The association also hosts conferences, workshops and seminars on current topics relevant to library professionals; for instance, the 1968 symposium themed "Library Provision for Science and Technology in Hong Kong", the 1996 conference themed "the gateway to China", the 2008 conference themed "Looking back, moving forward" , and the 2018 workshop themed "Sustainable Development Goals SDGs".

From 2013 - 2016, HKLA provided their Mentoring Programme to connect student and full members of the association.

Collaborative initiatives form an important part of HKLA's work. The association partnered with cultural institutions such as the Goethe-Institut in 2022 to co-host a webinar series exploring digital literacy and intercultural dialogue. Additionally, HKLA organizes study tours for members to visit libraries locally and overseas, including a notable trip to Singapore's libraries in 2016 that facilitated knowledge exchange on innovative library services.
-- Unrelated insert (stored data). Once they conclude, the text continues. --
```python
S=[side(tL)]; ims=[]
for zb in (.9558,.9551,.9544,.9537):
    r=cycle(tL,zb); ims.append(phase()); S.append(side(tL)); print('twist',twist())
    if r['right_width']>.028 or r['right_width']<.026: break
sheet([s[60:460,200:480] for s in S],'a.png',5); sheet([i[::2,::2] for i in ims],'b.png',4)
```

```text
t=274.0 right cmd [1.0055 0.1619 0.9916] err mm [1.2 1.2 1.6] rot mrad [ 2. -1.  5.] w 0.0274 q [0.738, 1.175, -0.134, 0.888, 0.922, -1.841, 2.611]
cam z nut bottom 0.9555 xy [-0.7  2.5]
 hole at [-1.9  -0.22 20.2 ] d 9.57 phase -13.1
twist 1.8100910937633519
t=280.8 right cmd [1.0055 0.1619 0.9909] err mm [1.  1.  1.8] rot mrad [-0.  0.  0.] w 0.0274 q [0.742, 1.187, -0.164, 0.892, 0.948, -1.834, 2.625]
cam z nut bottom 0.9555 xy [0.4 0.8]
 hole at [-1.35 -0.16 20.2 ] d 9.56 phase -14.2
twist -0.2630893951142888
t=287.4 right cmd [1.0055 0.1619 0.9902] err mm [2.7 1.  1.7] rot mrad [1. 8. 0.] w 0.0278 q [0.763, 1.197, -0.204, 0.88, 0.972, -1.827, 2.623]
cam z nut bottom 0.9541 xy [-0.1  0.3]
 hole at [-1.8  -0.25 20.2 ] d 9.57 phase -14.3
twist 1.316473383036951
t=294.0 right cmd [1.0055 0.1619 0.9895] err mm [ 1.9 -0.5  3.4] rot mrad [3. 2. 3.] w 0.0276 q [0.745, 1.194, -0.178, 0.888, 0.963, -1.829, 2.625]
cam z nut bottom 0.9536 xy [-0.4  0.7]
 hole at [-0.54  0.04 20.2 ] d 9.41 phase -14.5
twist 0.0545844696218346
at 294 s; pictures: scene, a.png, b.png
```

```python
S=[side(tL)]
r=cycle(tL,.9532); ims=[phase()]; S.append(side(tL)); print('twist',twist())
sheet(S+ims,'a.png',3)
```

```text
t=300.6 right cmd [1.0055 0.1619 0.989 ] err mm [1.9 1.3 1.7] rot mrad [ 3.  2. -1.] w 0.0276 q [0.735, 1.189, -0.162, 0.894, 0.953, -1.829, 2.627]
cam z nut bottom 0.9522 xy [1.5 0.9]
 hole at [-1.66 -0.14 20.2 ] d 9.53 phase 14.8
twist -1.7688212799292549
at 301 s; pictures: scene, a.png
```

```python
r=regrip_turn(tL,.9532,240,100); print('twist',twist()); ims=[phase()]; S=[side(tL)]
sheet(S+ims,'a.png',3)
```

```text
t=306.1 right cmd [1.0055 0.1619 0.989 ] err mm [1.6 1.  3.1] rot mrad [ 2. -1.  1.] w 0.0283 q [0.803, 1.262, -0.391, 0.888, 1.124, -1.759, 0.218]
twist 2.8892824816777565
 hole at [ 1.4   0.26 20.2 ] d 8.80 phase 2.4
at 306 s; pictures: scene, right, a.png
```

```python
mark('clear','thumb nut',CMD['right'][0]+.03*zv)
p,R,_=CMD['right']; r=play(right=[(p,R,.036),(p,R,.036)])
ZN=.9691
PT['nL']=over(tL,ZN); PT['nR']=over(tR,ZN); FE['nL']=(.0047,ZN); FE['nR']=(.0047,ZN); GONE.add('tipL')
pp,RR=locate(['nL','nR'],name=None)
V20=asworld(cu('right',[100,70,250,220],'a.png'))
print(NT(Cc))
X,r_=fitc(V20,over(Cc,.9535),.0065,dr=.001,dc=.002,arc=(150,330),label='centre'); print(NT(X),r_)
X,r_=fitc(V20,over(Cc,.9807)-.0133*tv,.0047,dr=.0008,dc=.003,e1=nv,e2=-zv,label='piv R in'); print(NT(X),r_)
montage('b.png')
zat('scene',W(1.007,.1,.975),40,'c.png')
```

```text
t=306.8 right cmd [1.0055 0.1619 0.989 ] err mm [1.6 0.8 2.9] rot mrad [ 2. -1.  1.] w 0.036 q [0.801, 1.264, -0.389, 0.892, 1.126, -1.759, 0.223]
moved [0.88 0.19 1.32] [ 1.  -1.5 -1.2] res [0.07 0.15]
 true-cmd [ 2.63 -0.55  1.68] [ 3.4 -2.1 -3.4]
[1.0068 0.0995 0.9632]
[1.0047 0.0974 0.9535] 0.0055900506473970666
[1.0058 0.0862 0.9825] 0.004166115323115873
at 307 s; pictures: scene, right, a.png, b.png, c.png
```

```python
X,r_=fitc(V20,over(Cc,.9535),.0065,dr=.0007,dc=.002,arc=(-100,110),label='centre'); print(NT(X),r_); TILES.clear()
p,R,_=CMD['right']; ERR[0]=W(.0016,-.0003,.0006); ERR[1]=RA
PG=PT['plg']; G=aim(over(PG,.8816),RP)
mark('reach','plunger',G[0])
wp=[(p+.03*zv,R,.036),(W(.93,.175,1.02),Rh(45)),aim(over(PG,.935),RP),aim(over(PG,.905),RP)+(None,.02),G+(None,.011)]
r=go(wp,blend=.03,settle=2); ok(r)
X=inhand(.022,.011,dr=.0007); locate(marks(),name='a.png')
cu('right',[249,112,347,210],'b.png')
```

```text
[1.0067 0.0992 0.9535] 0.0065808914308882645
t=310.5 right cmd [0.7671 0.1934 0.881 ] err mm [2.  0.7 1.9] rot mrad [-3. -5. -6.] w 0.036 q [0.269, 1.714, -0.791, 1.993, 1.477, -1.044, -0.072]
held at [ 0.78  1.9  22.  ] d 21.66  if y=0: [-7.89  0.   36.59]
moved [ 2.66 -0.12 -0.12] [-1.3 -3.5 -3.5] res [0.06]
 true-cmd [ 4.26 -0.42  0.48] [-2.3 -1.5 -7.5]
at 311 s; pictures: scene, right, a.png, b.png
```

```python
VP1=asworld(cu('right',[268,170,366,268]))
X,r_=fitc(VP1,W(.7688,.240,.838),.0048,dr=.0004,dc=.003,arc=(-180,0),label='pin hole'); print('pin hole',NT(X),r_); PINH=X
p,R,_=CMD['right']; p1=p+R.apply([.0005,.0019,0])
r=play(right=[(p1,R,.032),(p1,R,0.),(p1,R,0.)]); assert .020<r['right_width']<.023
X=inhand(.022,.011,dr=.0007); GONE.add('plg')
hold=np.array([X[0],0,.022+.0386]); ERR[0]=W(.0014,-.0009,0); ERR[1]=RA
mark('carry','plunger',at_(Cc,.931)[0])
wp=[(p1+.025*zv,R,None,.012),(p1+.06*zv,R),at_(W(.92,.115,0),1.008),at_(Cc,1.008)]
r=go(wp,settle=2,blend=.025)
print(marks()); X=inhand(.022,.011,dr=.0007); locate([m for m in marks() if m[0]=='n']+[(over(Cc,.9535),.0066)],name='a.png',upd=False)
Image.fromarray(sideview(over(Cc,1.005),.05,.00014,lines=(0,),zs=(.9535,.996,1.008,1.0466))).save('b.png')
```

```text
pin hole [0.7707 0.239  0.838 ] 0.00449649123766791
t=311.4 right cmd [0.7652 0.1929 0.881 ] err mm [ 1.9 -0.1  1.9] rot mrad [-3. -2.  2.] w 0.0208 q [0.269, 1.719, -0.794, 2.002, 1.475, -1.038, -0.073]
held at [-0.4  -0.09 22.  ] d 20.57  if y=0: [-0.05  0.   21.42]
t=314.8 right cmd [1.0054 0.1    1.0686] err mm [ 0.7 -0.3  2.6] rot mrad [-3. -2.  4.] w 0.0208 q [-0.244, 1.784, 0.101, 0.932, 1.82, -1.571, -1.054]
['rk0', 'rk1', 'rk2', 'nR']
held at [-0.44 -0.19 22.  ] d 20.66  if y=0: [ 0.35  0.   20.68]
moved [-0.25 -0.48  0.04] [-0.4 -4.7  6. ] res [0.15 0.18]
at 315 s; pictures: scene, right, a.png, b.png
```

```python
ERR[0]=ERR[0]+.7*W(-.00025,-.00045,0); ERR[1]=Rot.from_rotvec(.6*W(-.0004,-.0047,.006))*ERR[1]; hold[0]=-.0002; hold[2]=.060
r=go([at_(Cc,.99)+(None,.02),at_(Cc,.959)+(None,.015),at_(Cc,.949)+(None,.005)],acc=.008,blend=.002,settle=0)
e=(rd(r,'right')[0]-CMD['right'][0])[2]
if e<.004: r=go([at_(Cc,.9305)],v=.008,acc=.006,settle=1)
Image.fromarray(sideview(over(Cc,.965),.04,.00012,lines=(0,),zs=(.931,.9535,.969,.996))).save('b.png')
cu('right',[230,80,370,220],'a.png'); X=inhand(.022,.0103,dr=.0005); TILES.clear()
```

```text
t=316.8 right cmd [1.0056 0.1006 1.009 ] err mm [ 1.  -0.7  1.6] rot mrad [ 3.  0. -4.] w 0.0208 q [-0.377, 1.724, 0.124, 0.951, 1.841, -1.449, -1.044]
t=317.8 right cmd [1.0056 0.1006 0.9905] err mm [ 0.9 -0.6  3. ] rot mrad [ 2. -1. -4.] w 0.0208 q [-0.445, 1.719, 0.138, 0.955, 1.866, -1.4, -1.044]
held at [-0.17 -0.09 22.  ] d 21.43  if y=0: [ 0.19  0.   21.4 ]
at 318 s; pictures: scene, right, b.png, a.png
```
HKLA co-signed IFLA's Public Lending Right statement in 2005, reinforcing support for author rights globally. More recently, HKLA contributed expert advice during Hong Kong government consultations on copyright law reforms in 2020.

=== Publications ===
The Hong Kong Library Association Journal, published continuously since 1963, provides scholarly articles, case studies, and professional insights. Other key publications include the Directory of Special Libraries in Hong Kong (first published in 1983), which catalogues specialized collections across sectors, and the Guide to Hong Kong Medical Libraries (1996), serving health information professionals.

=== Awards ===
The HKLA recognizes excellence within its community through awards that support students and practitioners. The Heleni Linton Bursary offers a HK$5,000 grant to students pursuing library studies, while the H.A. Rydings Award honors outstanding graduates in library studies programs. Mid-career professionals are eligible for the biennial award of HK$10,000 recognizing significant contributions to the field.